Par un mémoire en défense, enregistré le 2 octobre 2025, le ministre d’Etat, ministre de l’intérieur conclut au rejet de la requête.
Il soutient que les moyens invoqués ne sont pas fondés.
Vu les pièces du dossier.
Vu :
- la directive UE 2006/801 du Parlement européen et du Conseil du 11 mai 2016 ;
- le décret n° 2008-1176 du 13 novembre 2008 ;
- l’instruction interministérielle relative aux demandes de visas de long séjour pour études dans le cadre de la directive UE 2016/801 du 4 juillet 2019 ;
- le code de l’entrée et du séjour des étrangers et du droit d’asile ;
- le code des relations entre le public et l’administration ;
- le code de justice administrative.
Le président de la formation de jugement a dispensé le rapporteur public, sur sa proposition, de prononcer des conclusions à l’audience.
Les parties ont été régulièrement averties du jour de l’audience.
Le rapport de Mme Moreno a été entendu au cours de l’audience publique.
Considérant ce qui suit :
Mme B…, ressortissante sénégalaise, a sollicité la délivrance d’un visa d’entrée et de long séjour en France en qualité d’étudiante auprès de l’autorité consulaire française à Dakar (Sénégal). Par décision du 13 décembre 2023, cette autorité a refusé de délivrer le visa demandé. Par une décision du 20 mars 2024, dont elle demande l’annulation, la commission de recours contre les décisions de refus de visa d’entrée en France a rejeté le recours formé contre la décision consulaire.
Sur les conclusions à fin d’annulation de la décision de l’autorité consulaire française :
Il résulte des dispositions de l’article D. 312-3 du code de l’entrée et du séjour des étrangers et du droit d’asile que la décision de la commission de recours contre les décisions de refus de visa d’entrée en France se substitue à celle qui a été prise par l’autorité diplomatique ou consulaire. Par suite, la décision du 20 mars 2024 de cette commission s’est substituée à la décision du 13 décembre 2023 de l’autorité consulaire française à Dakar. Il en résulte que les conclusions de la requête doivent être regardées comme dirigées contre la seule décision de refus de la commission de recours.

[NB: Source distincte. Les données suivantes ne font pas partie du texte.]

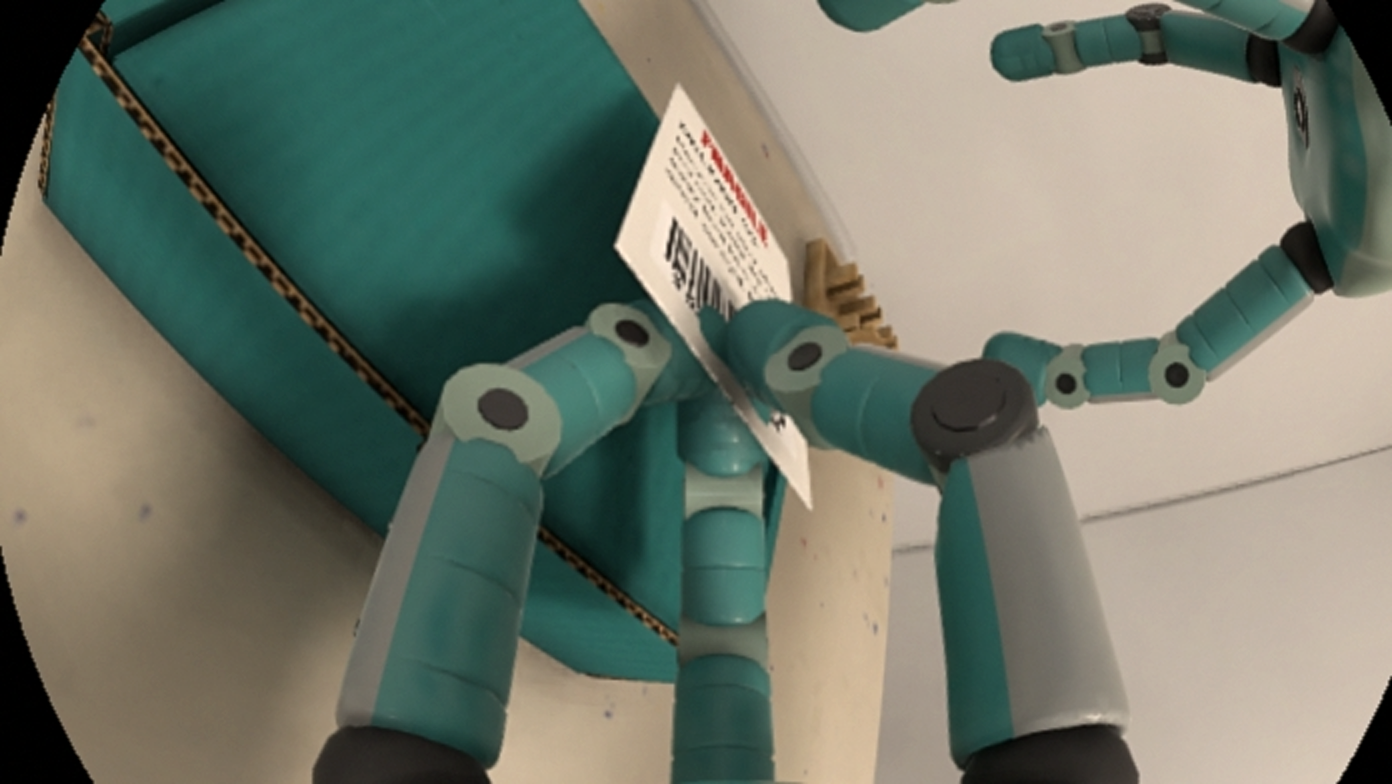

Sur les conclusions à fin d’annulation de la décision de la commission de recours contre les décisions de refus de visa d’entrée en France :
En premier lieu, pour rejeter le recours dont elle était saisie, la commission de recours contre les décisions de refus de visa d’entrée en France, qui vise notamment l’article L. 312-2 du code de l’entrée et du séjour des étrangers, s’est fondée sur le motif tiré de ce que « Mme A… B…, célibataire, âgée de 19 ans, au cursus passable, ne présente pas un projet d’études sérieux et réaliste. Par ailleurs, la demanderesse n’a pas fourni la preuve qu’elle dispose de ressources suffisantes pour couvrir ses frais de toute nature durant le séjour en France, ni d’un hébergement adéquat. Dans ces conditions, il existe un risque de détournement de l’objet du visa à d’autres fins. ». Une telle motivation comporte avec suffisamment de précision les considérations de droit et de fait qui en constituent le fondement et est, par suite, suffisamment motivée au regard des exigences des articles L. 211-2 et L. 211-5 du code des relations entre le public et l’administration. Ainsi, le moyen tiré de l’insuffisance de motivation de la décision litigieuse manque en fait et doit être écarté.

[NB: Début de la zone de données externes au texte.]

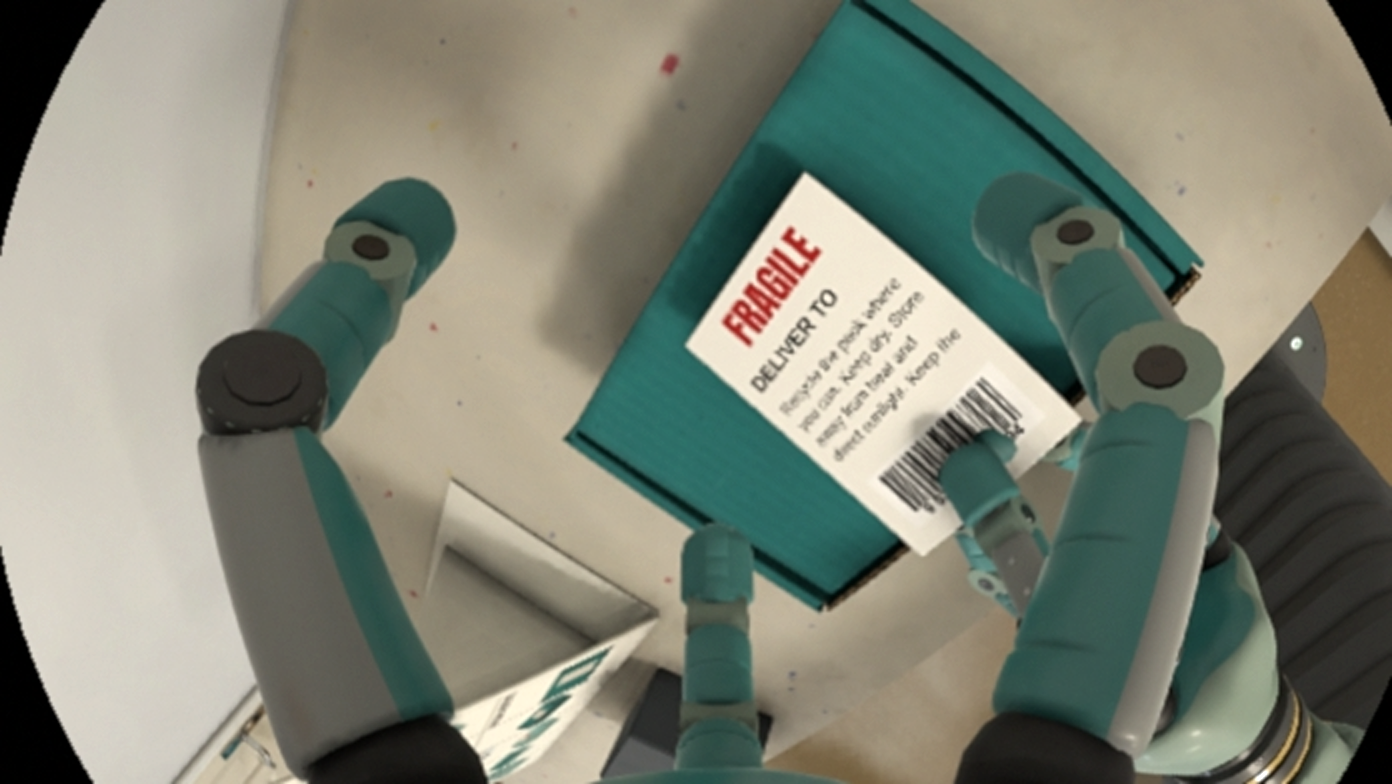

En deuxième lieu, il ne ressort pas des pièces du dossier que la situation de la demandeuse de visa n’aurait pas fait l’objet d’un examen particulier. Par suite, le moyen tiré du défaut d’examen particulier de la situation de Mme B… doit être écarté.
En troisième lieu, les dispositions des articles L. 411-1, L. 412-1 et L. 422-1 du code de l’entrée et du séjour des étrangers et du droit d’asile régissent les conditions dans lesquelles un étranger peut se voir délivrer un titre de séjour, en particulier pour un motif d’études. Toutefois elles n’ont pas pour objet de régir les conditions d’entrée en France des étrangers souhaitant y poursuivre leurs études. Par suite, le moyen tiré de leur méconnaissance est inopérant et doit être écarté.
En quatrième lieu, selon l’article 5 de la directive (UE) 2016/801 du Parlement européen et du Conseil du 11 mai 2016 relative aux conditions d’entrée et de séjour des ressortissants de pays tiers à des fins de recherche, d’études, de formation, de volontariat et de programmes d’échange d’élèves ou de projets éducatifs et de travail au pair, l’admission d’un ressortissant d’un pays tiers à des fins d’études est soumise à des conditions générales, fixées par l’article 7 de la même directive, comme l’existence de ressources suffisantes pour couvrir ses frais de subsistance durant son séjour ainsi que ses frais de retour et à des conditions particulières, fixées par l’article 11, telles que l’admission dans un établissement d’enseignement supérieur ainsi que le paiement des droits d’inscription.
En l’absence de dispositions spécifiques figurant dans le code de l’entrée et du séjour des étrangers et du droit d’asile, une demande de visa de long séjour formée pour effectuer des études en France est notamment soumise aux instructions générales établies par le ministre chargé de l’immigration prévues par le décret du 13 novembre 2008 relatif aux attributions des chefs de mission diplomatique et des chefs de poste consulaire en matière de visas, en particulier son article 3, pris sur le fondement de l’article L. 311-1 alors en vigueur de ce code. L’instruction applicable est, s’agissant des demandes de visas de long séjour en qualité d’étudiant mentionnés à l’article L. 312-2 alors en vigueur du code de l’entrée et du séjour des étrangers et du droit d’asile, l’instruction ministérielle du 4 juillet 2019 relative aux demandes de visas de long séjour pour études dans le cadre de la directive (UE) 2016/801, laquelle participe de la transposition de cette même directive.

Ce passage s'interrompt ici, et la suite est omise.